University Clinical Center, Institute of Endocrinology, Diabetes and Metabolic Diseases, Beograd, Yugoslavia.

出版信息

J Endocrinol Invest. 1991 Apr;14(4):299-304. doi: 10.1007/BF03346818.

Abstract

A patient with an FSH secreting pituitary adenoma is reported. Elevated FSH and serum free alpha-subunit (SU) with low levels of LH and testosterone (T) were found. Immunostaining showed the presence of alpha-SU, FSH-beta and LH-beta subunits. LHRH analogue (buserelin) was administered in a pulsatile manner, by portable computerized infusion pump sc for ten days. During the first 24 h of treatment FSH, LH (p less than 0.001) and T (p less than 0.01) rose significantly. Ten days later, the expected desensitization phenomenon did not occur, but further increases of T (8.4 +/- 2.6, mean +/- SD, vs 17.4 +/- 4.1 nmol/l, p less than 0.001) and FSH (58.9 +/- 9.6 vs 70.7 +/- 3.8 mlU/ml, p less than 0.001) were registered.
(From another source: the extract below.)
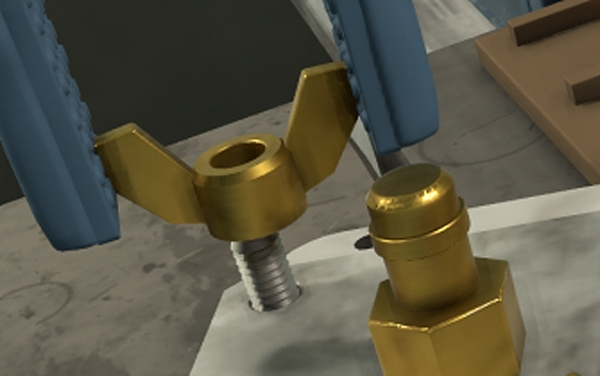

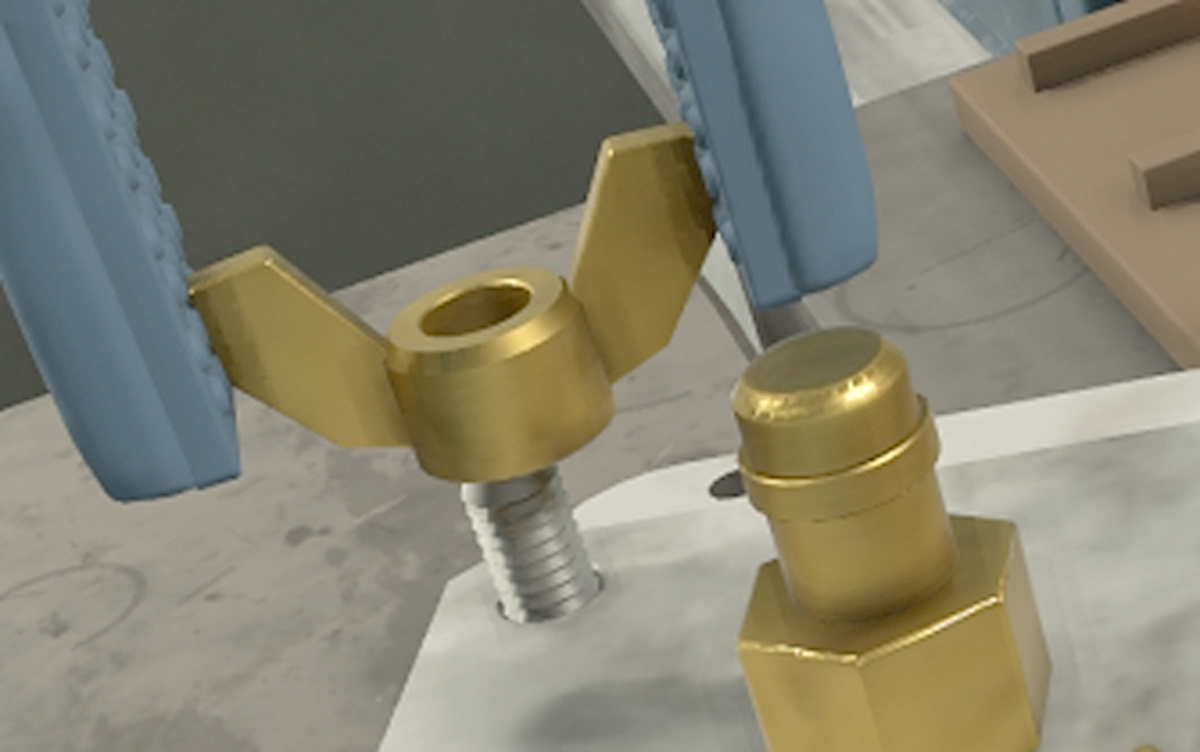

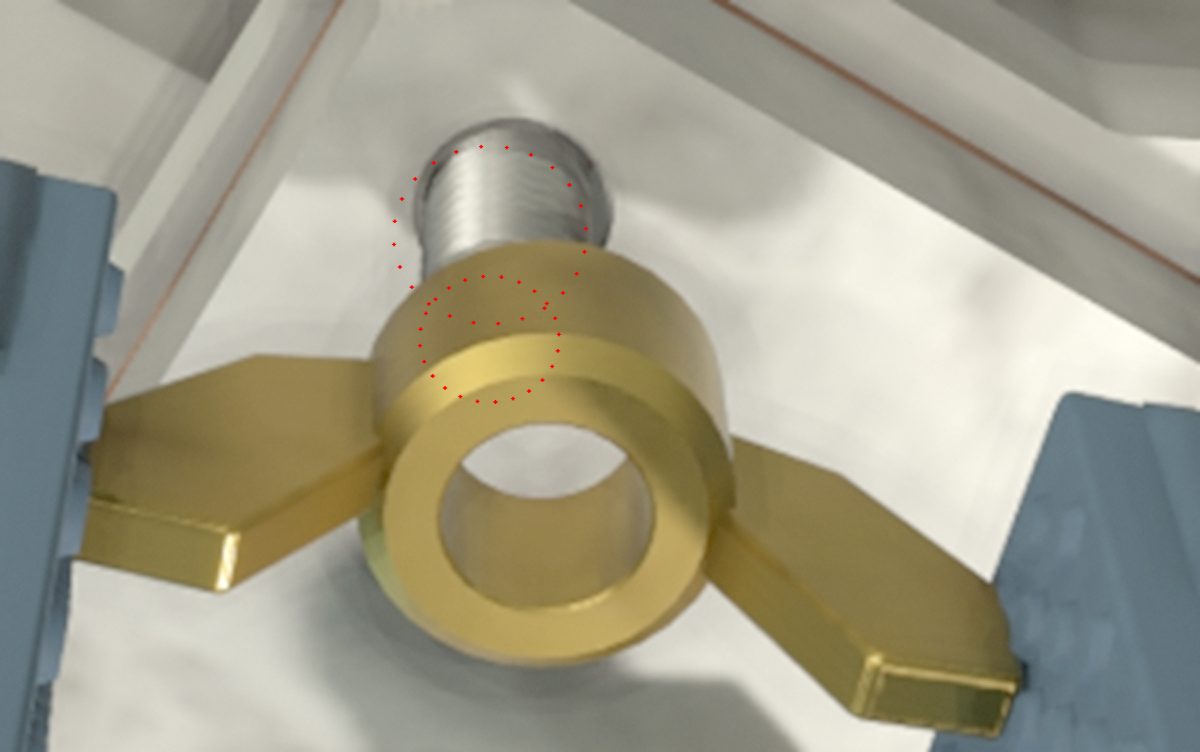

LH decreased (12.5 +/- 2.4 vs 7.1 +/- 0.6 mlU/ml, p less than 0.001) at day 10, but remained higher than basal level (5.0 +/- 0.6, p less than 0.001). Free alpha-SU also rose (2.8 +/- 0.4 vs 4.4 +/- 1.7 mlU/ml, p less than 0.001) after ten days of treatment. The chronic stimulatory effect of analogue on LH with a lack of desensitization suggests tumorous secretion despite a partially preserved negative feedback of testosterone. Low basal LH levels, in some patients with FSH secreting tumors may not be due to tumor mass effect, but rather may be the consequence of altered LH production and/or secretion by the tumor. Although buserelin may not have a therapeutic effect, it is of use in differential diagnosis of hypergonadotropinemia.

摘要

报道了1例分泌促卵泡激素(FSH)的垂体腺瘤患者。发现FSH和血清游离α亚基(SU)升高,促黄体生成素(LH)和睾酮(T)水平降低。免疫染色显示存在α-SU、FSH-β和LH-β亚基。采用便携式计算机控制输液泵皮下脉冲式注射促性腺激素释放激素(LHRH)类似物(布舍瑞林),持续10天。治疗的前24小时内,FSH、LH(p<0.001)和T(p<0.01)显著升高。10天后,预期的脱敏现象未出现,但T(8.4±2.6,均值±标准差,对比17.4±4.1 nmol/l,p<0.001)和FSH(58.9±9.6对比70.7±3.8 mIU/ml,p<0.001)进一步升高。第10天时LH下降(12.5±2.4对比7.1±0.6 mIU/ml,p<0.001),但仍高于基础水平(5.0±0.6,p<0.001)。治疗10天后,游离α-SU也升高(2.8±0.4对比4.4±1.7 mIU/ml,p<0.001)。类似物对LH的慢性刺激作用且无脱敏现象表明,尽管睾酮的负反馈部分保留,但仍存在肿瘤分泌。在一些分泌FSH的肿瘤患者中,基础LH水平低可能并非由于肿瘤占位效应,而可能是肿瘤改变LH产生和/或分泌的结果。虽然布舍瑞林可能没有治疗作用,但它在高促性腺激素血症的鉴别诊断中有用。